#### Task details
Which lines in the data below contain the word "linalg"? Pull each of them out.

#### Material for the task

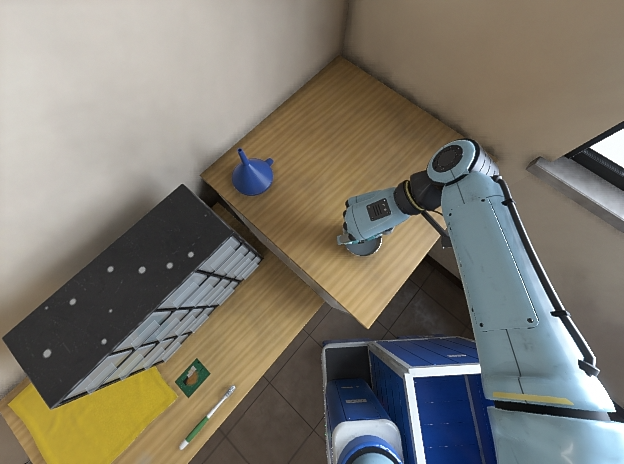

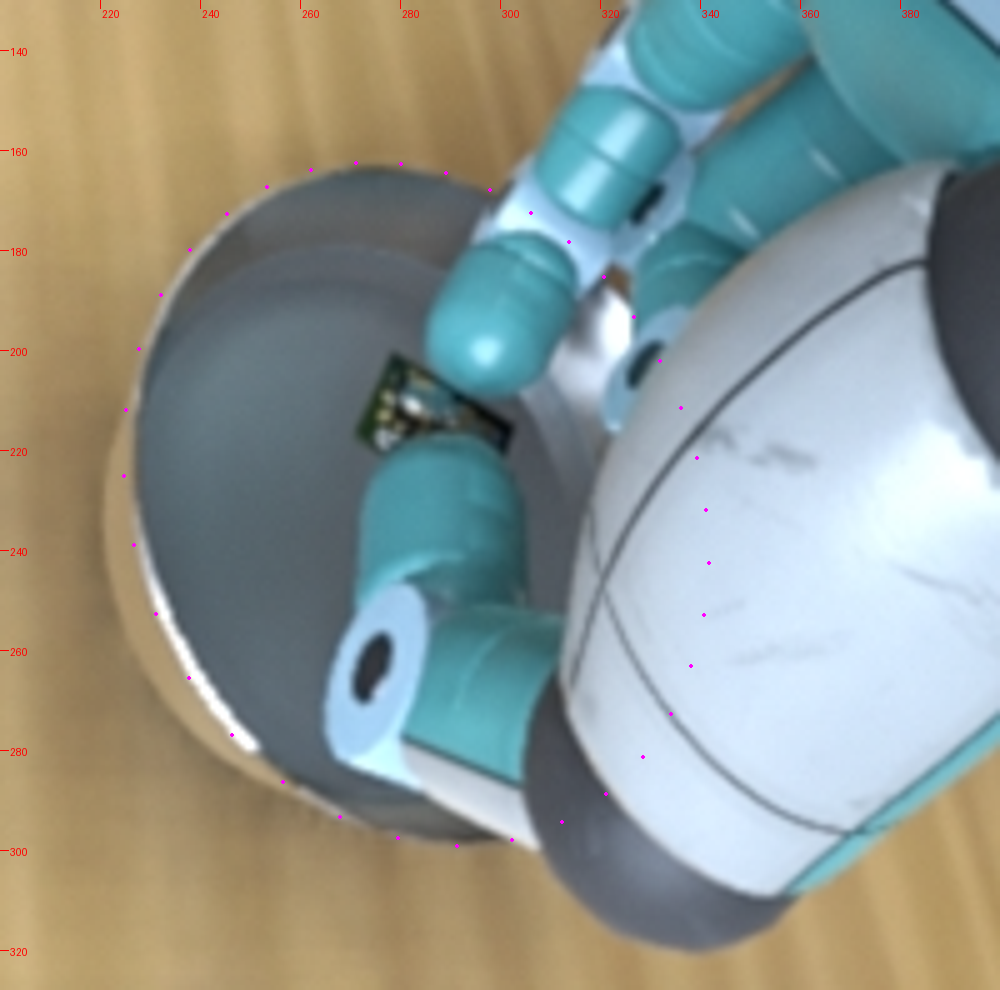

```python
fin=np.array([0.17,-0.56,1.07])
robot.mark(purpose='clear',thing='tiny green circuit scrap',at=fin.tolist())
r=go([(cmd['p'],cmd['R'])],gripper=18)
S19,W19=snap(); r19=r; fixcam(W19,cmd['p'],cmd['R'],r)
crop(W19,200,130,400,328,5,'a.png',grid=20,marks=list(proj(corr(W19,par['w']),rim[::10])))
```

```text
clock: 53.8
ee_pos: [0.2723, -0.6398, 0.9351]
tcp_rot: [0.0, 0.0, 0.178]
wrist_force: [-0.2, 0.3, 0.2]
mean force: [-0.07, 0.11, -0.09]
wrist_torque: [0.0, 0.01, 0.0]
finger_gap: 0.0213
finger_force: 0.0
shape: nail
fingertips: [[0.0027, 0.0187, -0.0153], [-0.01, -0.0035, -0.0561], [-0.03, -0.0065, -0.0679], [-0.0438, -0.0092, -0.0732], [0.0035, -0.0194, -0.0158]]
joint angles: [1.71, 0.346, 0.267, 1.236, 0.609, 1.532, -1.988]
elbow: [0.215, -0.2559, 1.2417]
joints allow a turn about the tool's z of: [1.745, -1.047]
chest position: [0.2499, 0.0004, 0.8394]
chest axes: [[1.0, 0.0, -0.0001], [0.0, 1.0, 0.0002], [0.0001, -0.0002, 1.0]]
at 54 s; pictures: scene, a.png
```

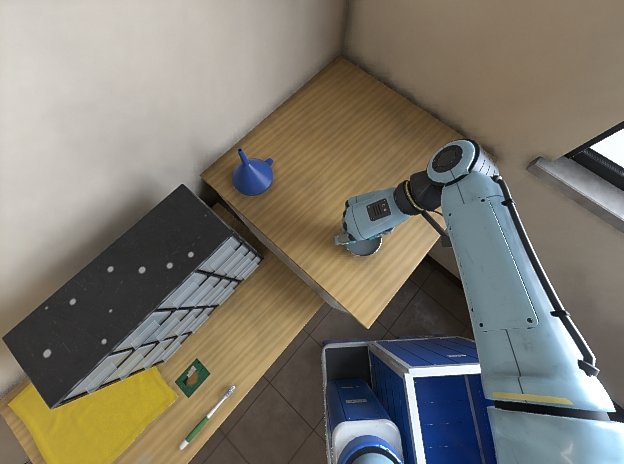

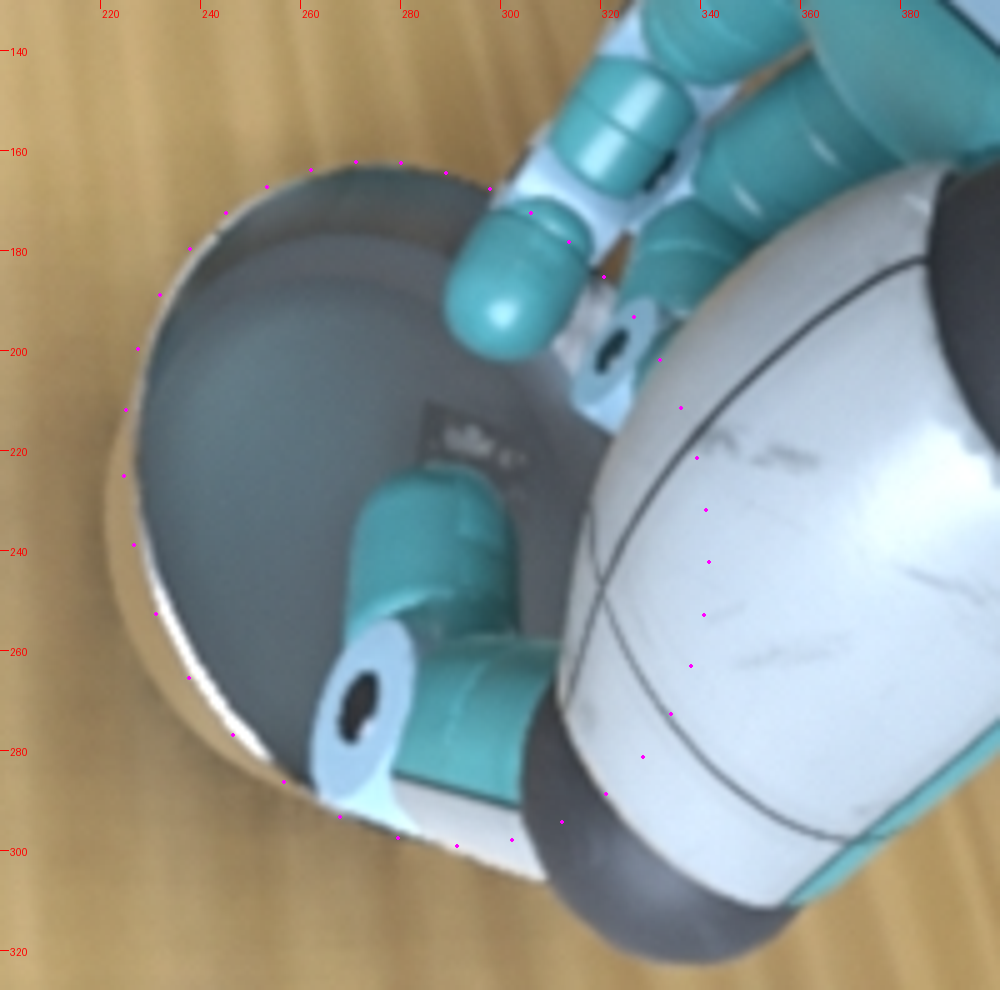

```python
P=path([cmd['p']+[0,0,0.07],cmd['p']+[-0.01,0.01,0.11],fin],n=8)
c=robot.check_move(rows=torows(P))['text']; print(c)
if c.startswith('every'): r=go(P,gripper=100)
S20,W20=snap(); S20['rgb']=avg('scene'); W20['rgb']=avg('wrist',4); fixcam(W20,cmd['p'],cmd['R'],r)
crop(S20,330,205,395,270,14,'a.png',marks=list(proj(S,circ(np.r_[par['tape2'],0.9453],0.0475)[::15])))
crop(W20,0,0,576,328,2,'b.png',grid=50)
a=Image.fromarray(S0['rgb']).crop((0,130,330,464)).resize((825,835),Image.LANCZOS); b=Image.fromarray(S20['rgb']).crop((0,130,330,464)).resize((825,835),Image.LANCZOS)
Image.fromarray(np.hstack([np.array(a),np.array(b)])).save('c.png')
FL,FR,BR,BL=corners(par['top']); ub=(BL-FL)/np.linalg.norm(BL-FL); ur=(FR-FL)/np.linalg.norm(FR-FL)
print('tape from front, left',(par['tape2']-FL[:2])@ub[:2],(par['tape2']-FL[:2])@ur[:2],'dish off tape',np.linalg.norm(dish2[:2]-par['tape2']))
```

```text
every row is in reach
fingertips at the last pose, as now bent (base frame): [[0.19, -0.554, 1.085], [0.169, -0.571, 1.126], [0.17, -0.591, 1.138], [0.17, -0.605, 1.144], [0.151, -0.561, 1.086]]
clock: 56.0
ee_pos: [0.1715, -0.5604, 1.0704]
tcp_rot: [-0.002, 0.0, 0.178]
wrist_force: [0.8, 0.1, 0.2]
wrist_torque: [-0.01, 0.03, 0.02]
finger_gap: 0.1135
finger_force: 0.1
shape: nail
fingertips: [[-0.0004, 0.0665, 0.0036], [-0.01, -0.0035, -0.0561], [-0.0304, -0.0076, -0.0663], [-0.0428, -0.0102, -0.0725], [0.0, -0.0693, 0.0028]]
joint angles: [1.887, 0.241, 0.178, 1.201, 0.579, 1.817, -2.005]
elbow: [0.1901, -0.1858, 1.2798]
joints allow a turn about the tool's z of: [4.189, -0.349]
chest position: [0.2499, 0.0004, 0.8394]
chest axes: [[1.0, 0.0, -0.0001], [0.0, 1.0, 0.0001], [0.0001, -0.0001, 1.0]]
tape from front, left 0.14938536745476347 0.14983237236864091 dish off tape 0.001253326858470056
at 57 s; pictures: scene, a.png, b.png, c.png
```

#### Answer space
FL,FR,BR,BL=corners(par['top']); ub=(BL-FL)/np.linalg.norm(BL-FL); ur=(FR-FL)/np.linalg.norm(FR-FL)
print('tape from front, left',(par['tape2']-FL[:2])@ub[:2],(par['tape2']-FL[:2])@ur[:2],'dish off tape',np.linalg.norm(dish2[:2]-par['tape2']))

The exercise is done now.